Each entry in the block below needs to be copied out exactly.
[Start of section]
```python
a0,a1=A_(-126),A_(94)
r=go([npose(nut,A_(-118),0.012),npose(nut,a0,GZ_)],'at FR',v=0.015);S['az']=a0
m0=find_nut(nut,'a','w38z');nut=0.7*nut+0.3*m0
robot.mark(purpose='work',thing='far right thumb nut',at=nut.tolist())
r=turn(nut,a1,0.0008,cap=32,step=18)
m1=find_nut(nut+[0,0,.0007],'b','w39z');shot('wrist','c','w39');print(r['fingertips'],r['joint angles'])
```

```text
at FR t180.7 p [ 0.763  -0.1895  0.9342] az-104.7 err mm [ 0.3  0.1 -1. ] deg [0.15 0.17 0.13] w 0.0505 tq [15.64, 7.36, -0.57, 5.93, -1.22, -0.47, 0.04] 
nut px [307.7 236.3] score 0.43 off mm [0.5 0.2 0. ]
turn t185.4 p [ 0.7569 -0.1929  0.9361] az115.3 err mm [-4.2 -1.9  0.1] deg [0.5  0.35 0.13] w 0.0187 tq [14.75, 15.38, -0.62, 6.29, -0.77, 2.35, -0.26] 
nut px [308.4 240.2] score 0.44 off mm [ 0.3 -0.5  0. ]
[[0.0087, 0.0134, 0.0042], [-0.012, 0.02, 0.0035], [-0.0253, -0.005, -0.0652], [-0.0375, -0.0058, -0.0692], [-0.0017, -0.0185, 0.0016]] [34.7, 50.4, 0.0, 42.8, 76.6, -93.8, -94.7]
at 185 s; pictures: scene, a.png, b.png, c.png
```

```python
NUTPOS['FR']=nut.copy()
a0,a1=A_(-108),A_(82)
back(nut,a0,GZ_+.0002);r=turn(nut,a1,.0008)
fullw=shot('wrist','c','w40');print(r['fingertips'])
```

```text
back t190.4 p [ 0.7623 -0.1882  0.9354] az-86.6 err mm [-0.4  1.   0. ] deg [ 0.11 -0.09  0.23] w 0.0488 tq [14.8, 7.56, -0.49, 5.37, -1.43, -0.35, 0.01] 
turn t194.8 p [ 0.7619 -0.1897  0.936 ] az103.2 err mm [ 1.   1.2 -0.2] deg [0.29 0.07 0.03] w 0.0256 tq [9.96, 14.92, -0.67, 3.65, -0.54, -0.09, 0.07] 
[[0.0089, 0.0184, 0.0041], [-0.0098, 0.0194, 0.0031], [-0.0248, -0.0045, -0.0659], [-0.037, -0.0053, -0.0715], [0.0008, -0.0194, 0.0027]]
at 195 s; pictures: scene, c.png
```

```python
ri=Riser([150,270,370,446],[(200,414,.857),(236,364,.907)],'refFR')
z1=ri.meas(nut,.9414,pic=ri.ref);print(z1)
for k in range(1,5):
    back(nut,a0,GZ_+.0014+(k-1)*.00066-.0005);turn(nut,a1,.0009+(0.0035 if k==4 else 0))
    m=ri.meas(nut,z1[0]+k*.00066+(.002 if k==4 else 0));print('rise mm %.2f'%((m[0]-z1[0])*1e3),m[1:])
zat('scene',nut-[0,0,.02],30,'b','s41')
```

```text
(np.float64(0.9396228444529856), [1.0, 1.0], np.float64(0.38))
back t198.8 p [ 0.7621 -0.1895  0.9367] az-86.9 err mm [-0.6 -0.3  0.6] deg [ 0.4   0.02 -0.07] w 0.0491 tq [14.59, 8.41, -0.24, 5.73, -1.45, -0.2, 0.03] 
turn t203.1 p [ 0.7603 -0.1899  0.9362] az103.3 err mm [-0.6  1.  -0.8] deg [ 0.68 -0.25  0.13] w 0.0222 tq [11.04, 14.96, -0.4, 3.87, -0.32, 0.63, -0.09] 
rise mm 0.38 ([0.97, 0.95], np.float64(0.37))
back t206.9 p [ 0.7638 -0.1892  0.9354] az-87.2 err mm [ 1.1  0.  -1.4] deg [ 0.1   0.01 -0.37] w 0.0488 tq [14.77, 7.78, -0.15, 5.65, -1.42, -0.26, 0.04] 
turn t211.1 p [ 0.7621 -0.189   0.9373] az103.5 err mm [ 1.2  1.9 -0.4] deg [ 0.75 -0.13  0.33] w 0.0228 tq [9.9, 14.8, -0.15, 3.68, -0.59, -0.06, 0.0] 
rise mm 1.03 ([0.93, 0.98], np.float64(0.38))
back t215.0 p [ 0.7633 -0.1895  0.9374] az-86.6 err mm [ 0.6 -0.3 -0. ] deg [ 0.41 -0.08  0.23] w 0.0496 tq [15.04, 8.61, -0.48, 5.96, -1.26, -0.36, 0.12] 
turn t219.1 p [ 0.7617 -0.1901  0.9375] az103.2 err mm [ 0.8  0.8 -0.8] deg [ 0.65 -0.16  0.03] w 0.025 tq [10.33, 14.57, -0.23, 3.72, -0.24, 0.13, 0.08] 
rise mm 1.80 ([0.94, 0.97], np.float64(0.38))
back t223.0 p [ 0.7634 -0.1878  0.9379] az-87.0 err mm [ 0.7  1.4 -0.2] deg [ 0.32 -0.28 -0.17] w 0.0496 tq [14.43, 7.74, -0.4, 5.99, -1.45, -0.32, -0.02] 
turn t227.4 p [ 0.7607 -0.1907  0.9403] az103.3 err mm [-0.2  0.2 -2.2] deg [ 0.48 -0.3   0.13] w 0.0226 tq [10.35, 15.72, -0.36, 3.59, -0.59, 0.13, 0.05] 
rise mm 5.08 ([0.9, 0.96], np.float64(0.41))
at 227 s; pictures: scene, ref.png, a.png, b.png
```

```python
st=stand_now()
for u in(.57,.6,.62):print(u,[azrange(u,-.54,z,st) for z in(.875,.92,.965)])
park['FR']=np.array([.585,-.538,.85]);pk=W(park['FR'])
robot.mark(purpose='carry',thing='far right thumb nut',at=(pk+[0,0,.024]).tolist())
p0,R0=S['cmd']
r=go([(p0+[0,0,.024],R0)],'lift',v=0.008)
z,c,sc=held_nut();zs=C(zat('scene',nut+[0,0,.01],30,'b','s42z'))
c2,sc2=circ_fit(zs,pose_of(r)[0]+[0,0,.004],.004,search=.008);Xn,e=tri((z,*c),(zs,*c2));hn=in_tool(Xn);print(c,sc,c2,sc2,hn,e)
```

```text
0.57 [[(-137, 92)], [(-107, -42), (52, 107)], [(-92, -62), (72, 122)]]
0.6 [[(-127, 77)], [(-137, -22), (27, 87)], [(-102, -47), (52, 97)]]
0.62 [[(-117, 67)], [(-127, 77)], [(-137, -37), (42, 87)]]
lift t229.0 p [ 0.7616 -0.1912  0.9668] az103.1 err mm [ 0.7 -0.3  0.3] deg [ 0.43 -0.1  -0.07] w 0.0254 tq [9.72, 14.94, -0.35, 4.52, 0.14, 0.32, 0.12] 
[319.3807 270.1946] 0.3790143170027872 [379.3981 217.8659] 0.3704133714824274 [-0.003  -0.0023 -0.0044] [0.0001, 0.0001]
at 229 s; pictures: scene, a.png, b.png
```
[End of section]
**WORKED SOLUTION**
```python
a0,a1=A_(-126),A_(94)
r=go([npose(nut,A_(-118),0.012),npose(nut,a0,GZ_)],'at FR',v=0.015);S['az']=a0
m0=find_nut(nut,'a','w38z');nut=0.7*nut+0.3*m0
robot.mark(purpose='work',thing='far right thumb nut',at=nut.tolist())
r=turn(nut,a1,0.0008,cap=32,step=18)
m1=find_nut(nut+[0,0,.0007],'b','w39z');shot('wrist','c','w39');print(r['fingertips'],r['joint angles'])
```

```text
at FR t180.7 p [ 0.763  -0.1895  0.9342] az-104.7 err mm [ 0.3  0.1 -1. ] deg [0.15 0.17 0.13] w 0.0505 tq [15.64, 7.36, -0.57, 5.93, -1.22, -0.47, 0.04] 
nut px [307.7 236.3] score 0.43 off mm [0.5 0.2 0. ]
turn t185.4 p [ 0.7569 -0.1929  0.9361] az115.3 err mm [-4.2 -1.9  0.1] deg [0.5  0.35 0.13] w 0.0187 tq [14.75, 15.38, -0.62, 6.29, -0.77, 2.35, -0.26] 
nut px [308.4 240.2] score 0.44 off mm [ 0.3 -0.5  0. ]
[[0.0087, 0.0134, 0.0042], [-0.012, 0.02, 0.0035], [-0.0253, -0.005, -0.0652], [-0.0375, -0.0058, -0.0692], [-0.0017, -0.0185, 0.0016]] [34.7, 50.4, 0.0, 42.8, 76.6, -93.8, -94.7]
at 185 s; pictures: scene, a.png, b.png, c.png
```

```python
NUTPOS['FR']=nut.copy()
a0,a1=A_(-108),A_(82)
back(nut,a0,GZ_+.0002);r=turn(nut,a1,.0008)
fullw=shot('wrist','c','w40');print(r['fingertips'])
```

```text
back t190.4 p [ 0.7623 -0.1882  0.9354] az-86.6 err mm [-0.4  1.   0. ] deg [ 0.11 -0.09  0.23] w 0.0488 tq [14.8, 7.56, -0.49, 5.37, -1.43, -0.35, 0.01] 
turn t194.8 p [ 0.7619 -0.1897  0.936 ] az103.2 err mm [ 1.   1.2 -0.2] deg [0.29 0.07 0.03] w 0.0256 tq [9.96, 14.92, -0.67, 3.65, -0.54, -0.09, 0.07] 
[[0.0089, 0.0184, 0.0041], [-0.0098, 0.0194, 0.0031], [-0.0248, -0.0045, -0.0659], [-0.037, -0.0053, -0.0715], [0.0008, -0.0194, 0.0027]]
at 195 s; pictures: scene, c.png
```

```python
ri=Riser([150,270,370,446],[(200,414,.857),(236,364,.907)],'refFR')
z1=ri.meas(nut,.9414,pic=ri.ref);print(z1)
for k in range(1,5):
    back(nut,a0,GZ_+.0014+(k-1)*.00066-.0005);turn(nut,a1,.0009+(0.0035 if k==4 else 0))
    m=ri.meas(nut,z1[0]+k*.00066+(.002 if k==4 else 0));print('rise mm %.2f'%((m[0]-z1[0])*1e3),m[1:])
zat('scene',nut-[0,0,.02],30,'b','s41')
```

```text
(np.float64(0.9396228444529856), [1.0, 1.0], np.float64(0.38))
back t198.8 p [ 0.7621 -0.1895  0.9367] az-86.9 err mm [-0.6 -0.3  0.6] deg [ 0.4   0.02 -0.07] w 0.0491 tq [14.59, 8.41, -0.24, 5.73, -1.45, -0.2, 0.03] 
turn t203.1 p [ 0.7603 -0.1899  0.9362] az103.3 err mm [-0.6  1.  -0.8] deg [ 0.68 -0.25  0.13] w 0.0222 tq [11.04, 14.96, -0.4, 3.87, -0.32, 0.63, -0.09] 
rise mm 0.38 ([0.97, 0.95], np.float64(0.37))
back t206.9 p [ 0.7638 -0.1892  0.9354] az-87.2 err mm [ 1.1  0.  -1.4] deg [ 0.1   0.01 -0.37] w 0.0488 tq [14.77, 7.78, -0.15, 5.65, -1.42, -0.26, 0.04] 
turn t211.1 p [ 0.7621 -0.189   0.9373] az103.5 err mm [ 1.2  1.9 -0.4] deg [ 0.75 -0.13  0.33] w 0.0228 tq [9.9, 14.8, -0.15, 3.68, -0.59, -0.06, 0.0] 
rise mm 1.03 ([0.93, 0.98], np.float64(0.38))
back t215.0 p [ 0.7633 -0.1895  0.9374] az-86.6 err mm [ 0.6 -0.3 -0. ] deg [ 0.41 -0.08  0.23] w 0.0496 tq [15.04, 8.61, -0.48, 5.96, -1.26, -0.36, 0.12] 
turn t219.1 p [ 0.7617 -0.1901  0.9375] az103.2 err mm [ 0.8  0.8 -0.8] deg [ 0.65 -0.16  0.03] w 0.025 tq [10.33, 14.57, -0.23, 3.72, -0.24, 0.13, 0.08] 
rise mm 1.80 ([0.94, 0.97], np.float64(0.38))
back t223.0 p [ 0.7634 -0.1878  0.9379] az-87.0 err mm [ 0.7  1.4 -0.2] deg [ 0.32 -0.28 -0.17] w 0.0496 tq [14.43, 7.74, -0.4, 5.99, -1.45, -0.32, -0.02] 
turn t227.4 p [ 0.7607 -0.1907  0.9403] az103.3 err mm [-0.2  0.2 -2.2] deg [ 0.48 -0.3   0.13] w 0.0226 tq [10.35, 15.72, -0.36, 3.59, -0.59, 0.13, 0.05] 
rise mm 5.08 ([0.9, 0.96], np.float64(0.41))
at 227 s; pictures: scene, ref.png, a.png, b.png
```

```python
st=stand_now()
for u in(.57,.6,.62):print(u,[azrange(u,-.54,z,st) for z in(.875,.92,.965)])
park['FR']=np.array([.585,-.538,.85]);pk=W(park['FR'])
robot.mark(purpose='carry',thing='far right thumb nut',at=(pk+[0,0,.024]).tolist())
p0,R0=S['cmd']
r=go([(p0+[0,0,.024],R0)],'lift',v=0.008)
z,c,sc=held_nut();zs=C(zat('scene',nut+[0,0,.01],30,'b','s42z'))
c2,sc2=circ_fit(zs,pose_of(r)[0]+[0,0,.004],.004,search=.008);Xn,e=tri((z,*c),(zs,*c2));hn=in_tool(Xn);print(c,sc,c2,sc2,hn,e)
```

```text
0.57 [[(-137, 92)], [(-107, -42), (52, 107)], [(-92, -62), (72, 122)]]
0.6 [[(-127, 77)], [(-137, -22), (27, 87)], [(-102, -47), (52, 97)]]
0.62 [[(-117, 67)], [(-127, 77)], [(-137, -37), (42, 87)]]
lift t229.0 p [ 0.7616 -0.1912  0.9668] az103.1 err mm [ 0.7 -0.3  0.3] deg [ 0.43 -0.1  -0.07] w 0.0254 tq [9.72, 14.94, -0.35, 4.52, 0.14, 0.32, 0.12] 
[319.3807 270.1946] 0.3790143170027872 [379.3981 217.8659] 0.3704133714824274 [-0.003  -0.0023 -0.0044] [0.0001, 0.0001]
at 229 s; pictures: scene, a.png, b.png
```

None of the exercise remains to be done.